From the Mayo Center for Sleep Medicine, Departments of Neurology, and Medicine, Mayo Clinic College of Medicine and Science, Rochester, MN.
Neurology. 2019 Sep 17;93(12):e1171-e1179. doi: 10.1212/WNL.0000000000008127. Epub 2019 Aug 16.
To determine whether REM sleep without atonia (RSWA) during polysomnography (PSG) predicts phenoconversion in patients with idiopathic REM sleep behavior disorder (iRBD), a prodromal feature of a neurodegenerative disease.
We analyzed RSWA in 60 patients with iRBD, including manual phasic, tonic, and any muscle activity in the submentalis and anterior tibialis muscles and the automated REM atonia index in the submentals. We identified patients who developed parkinsonism or mild cognitive impairment (MCI) during at least 3 years of follow-up after PSG. Kaplan-Meier analysis was performed and receiver operator curves were calculated to determine RSWA cutoffs predicting faster phenoconversion.
Twenty-six (43%) patients developed parkinsonism (n = 17) or MCI (n = 9). Phenoconverters were older at iRBD diagnosis ( = 0.02). Median time to phenoconversion was 3.9 ± 2.5 years. iRBD phenoconverters had significantly more RSWA at diagnosis. Phenoconversion risk from iRBD diagnosis was 20% and 35% at 3 and 5 years, respectively, with greater risk in patients with iRBD with >46.4% any combined RSWA, which increased further to 30% and 55% at 3 and 5 years for patients >65 years of age at diagnosis.
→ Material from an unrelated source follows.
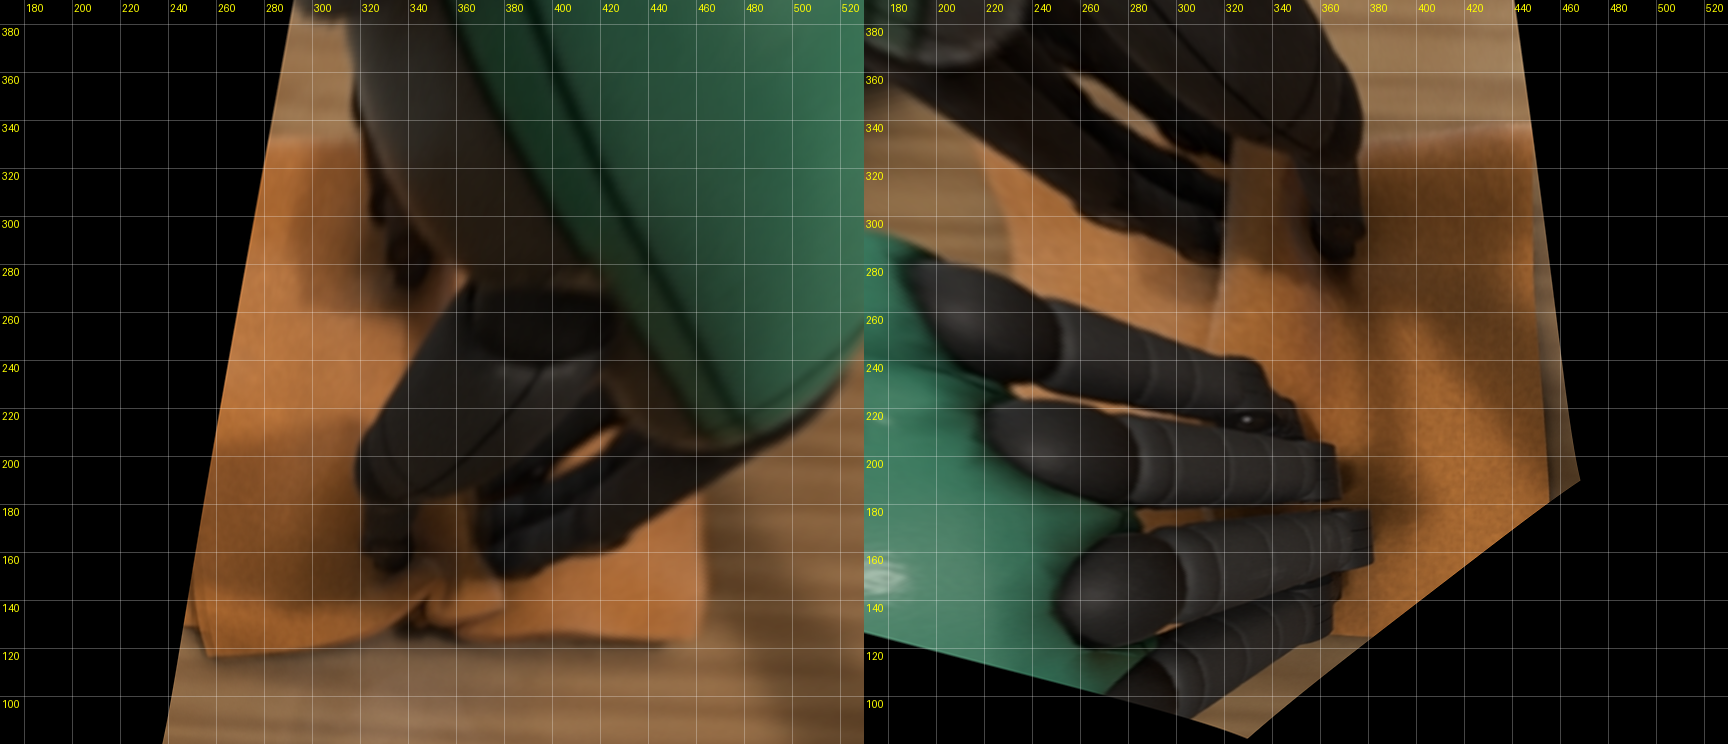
Patients with iRBD with higher amounts of polysomnographic RSWA had a greater risk of developing Parkinson disease or MCI. Patients with older age and higher RSWA amounts had more rapid phenoconversion than younger patients with RBD. Our study suggests that RSWA is a potential biomarker for risk stratification of iRBD phenoconversion that could facilitate prognostication for patients with iRBD.
This study provides Class II evidence that for patients with iRBD, increased RSWA correlates with increased risk for developing parkinsonism or MCI.
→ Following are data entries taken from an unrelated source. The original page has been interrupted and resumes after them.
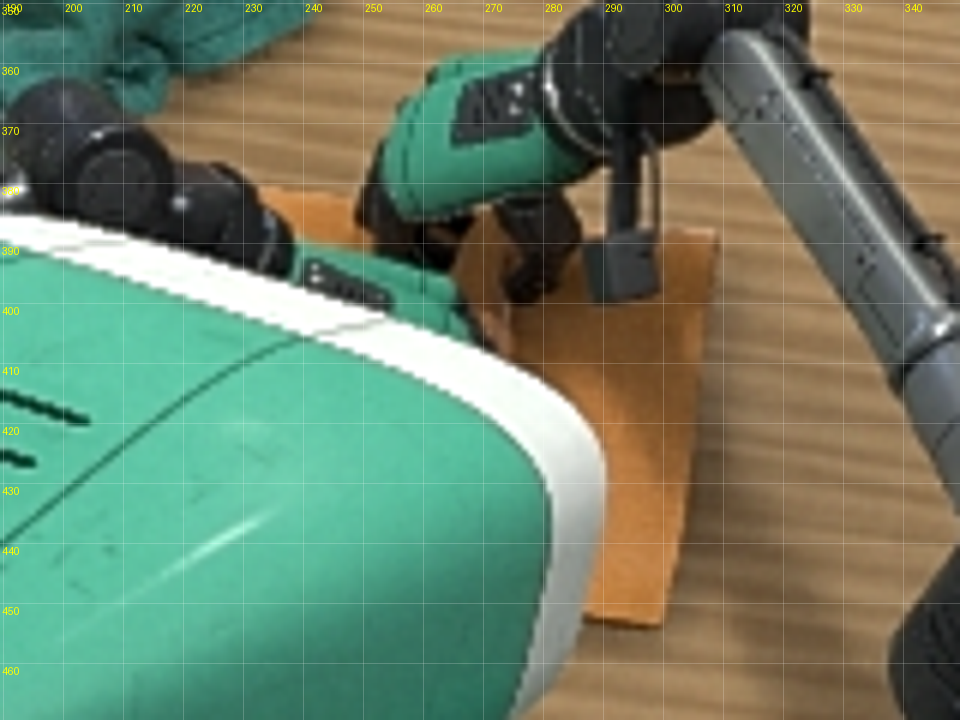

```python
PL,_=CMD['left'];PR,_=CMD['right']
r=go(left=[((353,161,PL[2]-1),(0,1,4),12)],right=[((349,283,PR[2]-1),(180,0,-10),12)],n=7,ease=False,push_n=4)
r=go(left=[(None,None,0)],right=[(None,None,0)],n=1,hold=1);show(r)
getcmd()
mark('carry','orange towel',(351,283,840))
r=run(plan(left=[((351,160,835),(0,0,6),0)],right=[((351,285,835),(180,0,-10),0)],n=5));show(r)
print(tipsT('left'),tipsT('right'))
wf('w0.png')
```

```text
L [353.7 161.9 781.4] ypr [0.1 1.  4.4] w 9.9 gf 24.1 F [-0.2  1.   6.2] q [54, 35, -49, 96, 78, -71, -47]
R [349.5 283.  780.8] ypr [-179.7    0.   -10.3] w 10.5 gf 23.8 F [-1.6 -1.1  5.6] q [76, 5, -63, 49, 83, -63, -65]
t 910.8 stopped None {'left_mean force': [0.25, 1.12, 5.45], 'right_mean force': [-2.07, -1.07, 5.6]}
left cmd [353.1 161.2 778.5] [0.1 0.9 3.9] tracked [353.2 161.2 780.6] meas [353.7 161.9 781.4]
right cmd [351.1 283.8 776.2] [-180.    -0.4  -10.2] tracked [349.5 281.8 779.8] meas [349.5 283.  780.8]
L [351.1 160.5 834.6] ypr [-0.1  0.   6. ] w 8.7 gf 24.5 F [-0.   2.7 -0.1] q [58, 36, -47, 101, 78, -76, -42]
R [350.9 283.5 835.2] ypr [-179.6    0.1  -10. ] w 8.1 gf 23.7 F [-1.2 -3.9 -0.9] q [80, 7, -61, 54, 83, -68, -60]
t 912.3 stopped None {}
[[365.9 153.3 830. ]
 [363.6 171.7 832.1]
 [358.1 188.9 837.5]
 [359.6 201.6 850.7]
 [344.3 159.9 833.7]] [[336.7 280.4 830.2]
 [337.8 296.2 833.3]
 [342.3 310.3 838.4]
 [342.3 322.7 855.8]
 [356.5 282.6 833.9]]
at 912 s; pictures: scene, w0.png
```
确定多导睡眠图(PSG)中 REM 睡眠无张力(RSWA)是否可预测特发性 REM 睡眠行为障碍(iRBD)患者的表型转化,后者是神经退行性疾病的前驱特征。
我们分析了 60 例 iRBD 患者的 RSWA,包括手动相位、强直性和颏下肌和胫骨前肌的任何肌肉活动以及颏下肌的自动 REM 弛缓指数。我们确定了在 PSG 后至少 3 年的随访期间出现帕金森病或轻度认知障碍(MCI)的患者。进行了 Kaplan-Meier 分析,并计算了受试者工作特征曲线,以确定预测更快表型转化的 RSWA 截断值。
26 例(43%)患者出现帕金森病(n=17)或 MCI(n=9)。表型转化者的 iRBD 诊断年龄较大(P=0.02)。中位表型转化时间为 3.9±2.5 年。iRBD 表型转化者的 RSWA 在诊断时显著更高。从 iRBD 诊断开始,表型转化的风险分别为 20%和 35%,在诊断时年龄>65 岁的患者中风险更大,其任何联合 RSWA 均>46.4%,进一步增加到 3 年和 5 年时的 30%和 55%。
iRBD 患者的 PSG RSWA 越多,患帕金森病或 MCI 的风险越大。年龄较大和 RSWA 较高的患者比年轻的 RBD 患者表型转化更快。我们的研究表明,RSWA 是 iRBD 表型转化风险分层的潜在生物标志物,可促进 iRBD 患者的预后。
这项研究提供了 II 级证据,表明对于 iRBD 患者,RSWA 增加与发生帕金森病或 MCI 的风险增加相关。